Lo principal: que el pueblo elija a su gobernante. No que lo hagan intermediarios. Para nosotros, en Chile, sin eso no hay democracia. Bajo el parlamentarismo y el semipresidencialismo el o la gobernante es elegido(a) por los parlamentarios; no por el pueblo en elección directa. En los países parlamentaristas la ciudadanía no elige en votación directa ni al jefe de Estado (normalmente, un rey o reina, como en España o el Reino Unido) ni al jefe de Gobierno o primer ministro.
En los países semipresidencialistas, la ciudadanía elige directamente al jefe de Estado, pero no al jefe de Gobierno. Los portugueses eligen a un presidente, pero presidirá sin gobernar. Quien gobierne, será decisión de los parlamentarios. En eso consiste el semipresidencialismo de premier, que es el que funciona bien. Entre nosotros no tendría legitimidad.

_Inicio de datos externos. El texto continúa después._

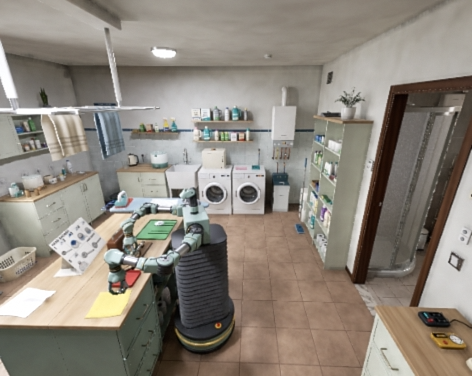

¿Qué legitimidad tendría en Chile un jefe de Gobierno negociado y acordado entre los parlamentarios y que puede caer en cualquier momento por decisión de ellos? (En Holanda el año pasado esa negociación duró 299 días, durante los cuales hay un régimen meramente administrativo que no legisla). Ese régimen se basaría en despojar al pueblo de su derecho a decidir con su voto quién será la o el gobernante. ¿Haría eso la primera Convención Constitucional democrática de nuestra historia? ¿Quién podría decirle a la ciudadanía: ustedes ya no elegirán a una Presidenta o un Presidente gobernante, sino a una figura protocolar y sin mando efectivo? Y si esto se llevara a cabo de manera encubierta, ¿qué ocurriría el día en que el pueblo tomara conciencia de que ahora el voto no elige a la o el gobernante sino solo a los parlamentarios, únicos poseedores de ese privilegio?
De hecho, y pese a las preferencias en el plano de las elucubraciones para un país imaginario, no se presentó en la Comisión de Sistema Político ninguna propuesta parlamentarista o semipresidencialista. Todas las propuestas fueron presidenciales, todas ellas planteaban que la Presidenta o el Presidente debía ser jefe de Estado y jefe de Gobierno. Eso habla por sí solo de la fuerza de la realidad.
Pero, claro, cabe imaginar otra posibilidad ya sugerida: hacer como si el pueblo elije a la jefa o el jefe de Gobierno, pero que en realidad no sea así, y quien gobierna emane, después de todo, del Parlamento. Esa posibilidad tampoco se planteó en la Comisión. Habría sido proponer un engaño. Por supuesto, nadie propondría un engaño.
Lo que sí se planteó fue injertar, en un régimen presidencial, un elemento central del parlamentarismo: el derecho de los parlamentarios a derribar a un “ministro de Gobierno” (voto de censura) que habría llegado al cargo propuesto por la Presidencia y ratificado por el Parlamento. Este “ministro de Gobierno” se parecía bastante a un jefe de Gobierno sin serlo, pues la Presidenta o el Presidente seguía siendo jefe de Gobierno.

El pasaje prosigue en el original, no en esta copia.